Their armbands not only identify them as Eldians, but as Warrior (i.e. Titan pilot) candidates. Other Eldians aren’t so lucky, serving as cannon fodder or straight-up suicide bombers. Most look like they’re in this battle against their will, but their choice is between this and execution or worse.

Falco & Co., as well as the older Colt, have more freedom and privileges, and have fully bought into the idea that they can make a difference. The confident-bordering-on-arrogant Gabi (Ayane Sakura) even believes she can prove that “not all Eldians are bad”, even though their non-Eldian commanders refer to them as “spawn of the devil.”

Gabi strips down to her slip to pose as a surrendering civilian so she can get close enough to an enemy armored train to blow it up with a cluster of grenades. It works perfectly, but it’s also reckless as hell, as she ends up under heavy machine gun fire in no-mans-land. Falco exposes himself to that fire to rescue her, but she doesn’t really need rescuing because she’s so badass. Or lucky. Maybe both?

They’re both saved by “Jaw”, a super-quick Titan piloted by a guy named Galliard. Gabi struck me as a Mikasa analogue, albeit one driven by personal ambition and not devotion to a person (i.e. Eren). Falco gives off a lot of early ineffectual Eren vibes, as he tries to tend the wounds of a maimed enemy soldier only for that soldier to insist he not touch him. You know, devil’s spawn and everything.

As Falco and Gabi stand by in the trenches, the second phase of the assault on Fort Slava commences with the drop of dozens of paratroopers who look like they’d rather be anywhere else. With one shout from Zeke Yeager, they all transform into lesser Titans, and those that survive the drop eat everyone in sight.

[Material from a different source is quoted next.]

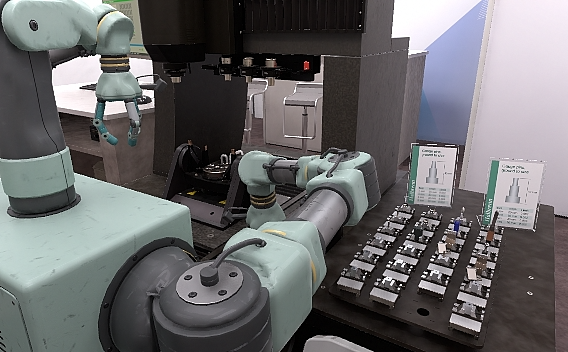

With the Titan version of cannon fodder unleashed and the fort sufficiently softened up, the two Heavies of the operation spring into action: Reiner Braun AKA the Armored Titan, and Zeke Yeager AKA the Beast Titan. Braun jumps first and quickly learns the enemy has ordinance powerful enough to pierce his armor, as well as a second armored train.

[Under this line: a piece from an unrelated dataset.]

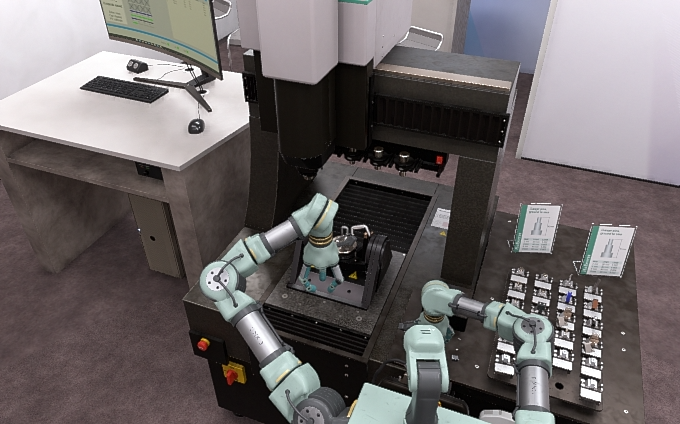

He wastes the train and most of the cannon but not before losing a hand. That’s when Zeke drops in as Beast, picks up a handful of shells, and lobs them baseball-style at the enemy fleet just offshore. The fleet manages to let off a salvo in his and Braun’s direction before getting decimated by the rain of fire.

Colt, Gabi, Falco, Udo, and Zofia watch in awe as their senpais and nation’s greatest weapons do what they do. The enemy is defeated and the fort is taken, but at great cost: the fleet’s final salvo seemingly killed the Armored Titan. If Reiner died too, that means one of the kids will succeed him. Gabi thinks that should be her. It might end up being her. But that’s a story for another episode.

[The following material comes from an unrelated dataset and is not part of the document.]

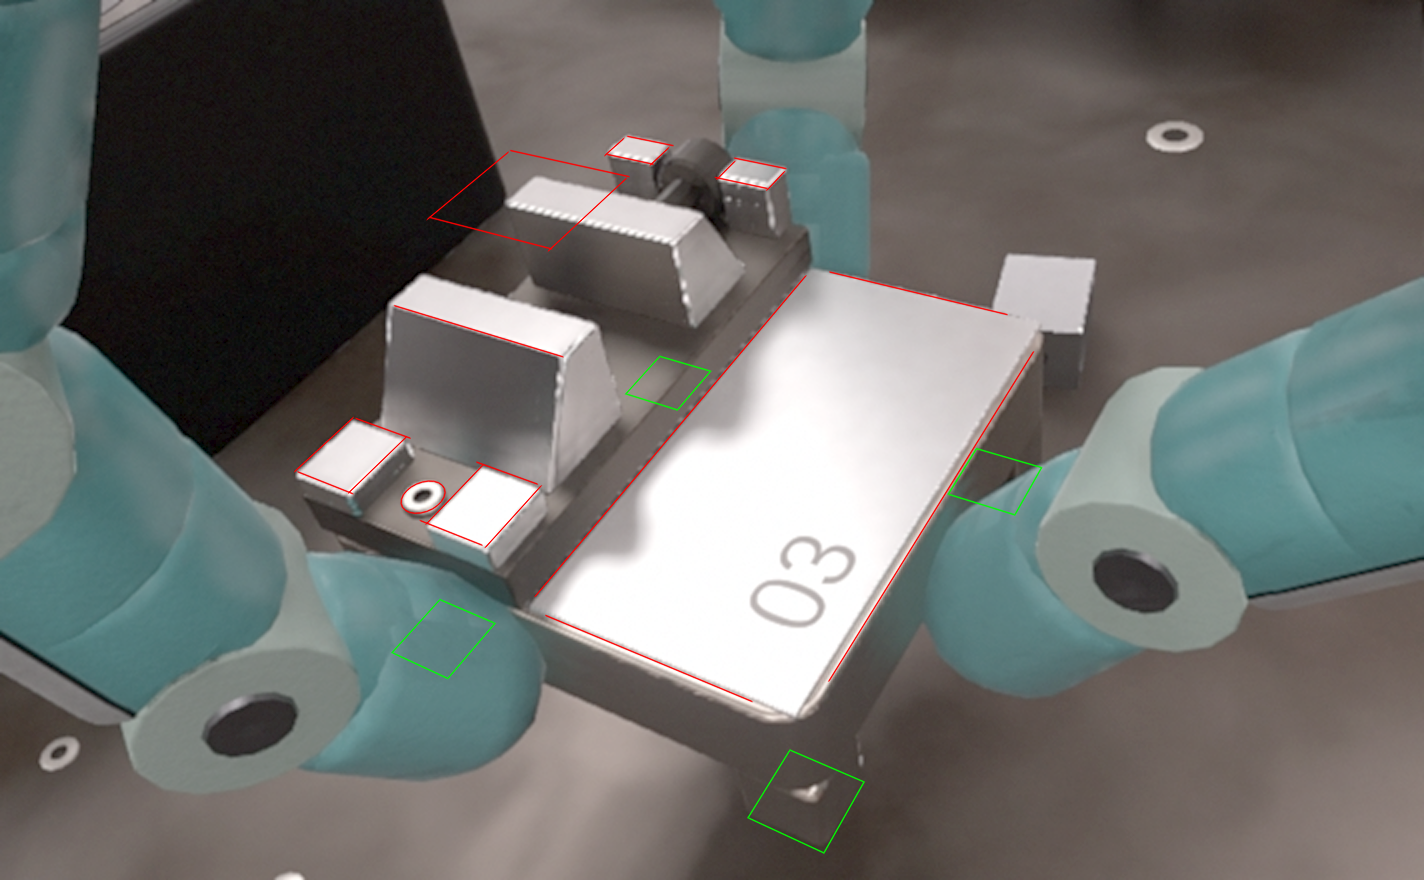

The main takeaway from this episode, meanwhile, is that as previous Titan seasons have successively done, it aims to reinvent itself by further expanding the world far beyond the confines of the Walls of Paradis. Marley wins the day and remains power in this world, but a decidedly fading one due to the steadily crumbling advantage the Titans provide.

Then there’s Marley’s whole policy of enslavement and oppression of the Eldian minority at every turn. Even those Eldians who believe they’re on the right side of the war and of history, like Gabi, come off as naive and even deluded. Hers may be the last generation of Warriors to pilot Titans—assuming they even get that far. In other words, the cruel, brutal, individual-crushing pessimism that has marked most of Titan’s run remains in fine form. Welcome to the beginning of the end.